Eragon echó un vistazo a su alrededor para asegurarse de que no olvidaban nada. Luego asintió con la cabeza, se dirigió hacia la puerta de la izquierda y la abrió tan silenciosamente como le fue posible. Al otro lado se abría una sala larga y ancha iluminada con antorchas. Y, de pie, formando dos ordenadas filas a ambos lados de esta, encontró a veinte de los guerreros vestidos de negro que les habían tendido la emboscada.

Al ver a Eragon, los soldados se llevaron la mano a la empuñadura de sus espadas.

Eragon soltó una maldición mentalmente y se lanzó hacia delante a toda carrera con la intención de atacarlos antes de que pudieran desenfundar las espadas y organizarse para hacerle frente. Pero no había avanzado casi nada cuando percibió un extraño movimiento al lado de cada uno de esos hombres: era como un borrón oscuro y casi invisible, como el movimiento de una pluma visto de reojo. Y, de repente, sin emitir ni un sonido, los veinte hombres cayeron al suelo, muertos.
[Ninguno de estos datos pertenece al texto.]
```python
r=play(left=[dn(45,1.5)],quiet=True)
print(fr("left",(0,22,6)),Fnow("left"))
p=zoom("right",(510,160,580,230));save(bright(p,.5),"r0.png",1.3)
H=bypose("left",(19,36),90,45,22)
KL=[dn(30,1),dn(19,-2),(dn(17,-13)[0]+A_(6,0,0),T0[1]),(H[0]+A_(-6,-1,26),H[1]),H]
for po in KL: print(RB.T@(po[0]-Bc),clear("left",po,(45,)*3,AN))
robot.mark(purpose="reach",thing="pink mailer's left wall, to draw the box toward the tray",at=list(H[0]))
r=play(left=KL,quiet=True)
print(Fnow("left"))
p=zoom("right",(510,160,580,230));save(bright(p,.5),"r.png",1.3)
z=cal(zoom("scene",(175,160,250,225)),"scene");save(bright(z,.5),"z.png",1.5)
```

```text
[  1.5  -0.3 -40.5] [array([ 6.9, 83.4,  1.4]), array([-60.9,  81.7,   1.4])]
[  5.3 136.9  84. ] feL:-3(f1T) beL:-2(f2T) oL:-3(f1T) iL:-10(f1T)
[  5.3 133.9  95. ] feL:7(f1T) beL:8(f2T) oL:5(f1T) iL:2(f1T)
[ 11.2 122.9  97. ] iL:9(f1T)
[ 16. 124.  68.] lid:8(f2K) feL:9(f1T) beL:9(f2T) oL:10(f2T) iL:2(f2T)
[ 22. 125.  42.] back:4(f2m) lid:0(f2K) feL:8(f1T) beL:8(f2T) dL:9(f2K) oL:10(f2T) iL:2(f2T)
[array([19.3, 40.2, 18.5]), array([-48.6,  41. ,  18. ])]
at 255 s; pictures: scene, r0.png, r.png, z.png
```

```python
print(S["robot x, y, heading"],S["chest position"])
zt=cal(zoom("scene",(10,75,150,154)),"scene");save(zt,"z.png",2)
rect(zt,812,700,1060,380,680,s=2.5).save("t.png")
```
Alarmado, Eragon se detuvo. Se dio cuenta de que todos ellos habían recibido una puñalada en el ojo. Una puñalada absolutamente limpia. Se dio la vuelta para preguntar a Arya y a Angela si sabían qué era lo que había sucedido, y enseguida vio que la herbolaria se apoyaba en la pared, doblada sobre sí misma y con las manos en las rodillas, esforzándose por recuperar el resuello. Tenía el rostro completamente lívido y las manos le temblaban. De la hoja de su puñal caían unas gruesas gotas de sangre.

El chico sintió miedo y admiración a partes iguales. Fuera lo que fuera lo que Angela hubiera hecho, quedaba lejos de su comprensión.

—Sabia —dijo Arya, que también parecía asombrada—, ¿cómo has conseguido hacer esto?

La herbolaria, a pesar de la respiración agitada, se rio.

—He utilizado un truco… que aprendí de mi maestro… Tenga… hace siglos. Que mil arañas le muerdan las orejas y los dedos huesudos.

—Sí, pero ¿«cómo» lo has hecho? —insistió Eragon. Un truco como aquel podría serles útil en Urû’baen.

La herbolaria volvió a reírse.

—¿Qué es el tiempo, sino movimiento? ¿Y qué es el movimiento, sino calor? ¿Y no son el calor y la energía nombres que designan la misma cosa? —Apartándose de la pared, se acercó a Eragon y le dio unas palmaditas en la mejilla—. Cuando comprendas lo que eso implica, entonces entenderás qué he hecho y cómo lo he hecho…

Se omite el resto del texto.